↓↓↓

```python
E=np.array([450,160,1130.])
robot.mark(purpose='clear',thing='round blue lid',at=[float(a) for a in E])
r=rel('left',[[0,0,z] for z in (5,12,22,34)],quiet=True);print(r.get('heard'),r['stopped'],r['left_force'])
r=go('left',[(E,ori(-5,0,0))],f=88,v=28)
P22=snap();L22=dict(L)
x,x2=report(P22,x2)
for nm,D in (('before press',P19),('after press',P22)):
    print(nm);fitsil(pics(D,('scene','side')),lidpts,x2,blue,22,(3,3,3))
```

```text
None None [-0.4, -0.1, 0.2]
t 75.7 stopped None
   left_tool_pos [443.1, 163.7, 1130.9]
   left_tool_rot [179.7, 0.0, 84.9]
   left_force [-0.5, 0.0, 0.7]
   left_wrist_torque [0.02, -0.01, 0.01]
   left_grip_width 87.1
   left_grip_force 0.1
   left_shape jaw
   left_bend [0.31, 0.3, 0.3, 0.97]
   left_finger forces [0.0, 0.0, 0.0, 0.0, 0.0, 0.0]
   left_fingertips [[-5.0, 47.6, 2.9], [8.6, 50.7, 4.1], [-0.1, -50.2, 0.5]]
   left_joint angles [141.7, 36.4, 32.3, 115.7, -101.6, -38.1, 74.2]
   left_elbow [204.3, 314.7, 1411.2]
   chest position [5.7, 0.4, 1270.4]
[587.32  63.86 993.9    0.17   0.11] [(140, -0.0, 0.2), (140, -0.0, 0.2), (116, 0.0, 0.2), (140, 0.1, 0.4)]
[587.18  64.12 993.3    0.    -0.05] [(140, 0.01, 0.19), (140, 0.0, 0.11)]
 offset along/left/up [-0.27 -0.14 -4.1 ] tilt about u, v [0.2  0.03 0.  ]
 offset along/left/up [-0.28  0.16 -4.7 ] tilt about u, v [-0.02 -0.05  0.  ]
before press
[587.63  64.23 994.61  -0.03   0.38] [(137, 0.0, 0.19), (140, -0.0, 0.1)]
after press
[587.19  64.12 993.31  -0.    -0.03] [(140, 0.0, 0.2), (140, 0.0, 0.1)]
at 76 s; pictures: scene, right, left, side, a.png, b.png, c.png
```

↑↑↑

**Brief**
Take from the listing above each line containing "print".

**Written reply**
r=rel('left',[[0,0,z] for z in (5,12,22,34)],quiet=True);print(r.get('heard'),r['stopped'],r['left_force'])
    print(nm);fitsil(pics(D,('scene','side')),lidpts,x2,blue,22,(3,3,3))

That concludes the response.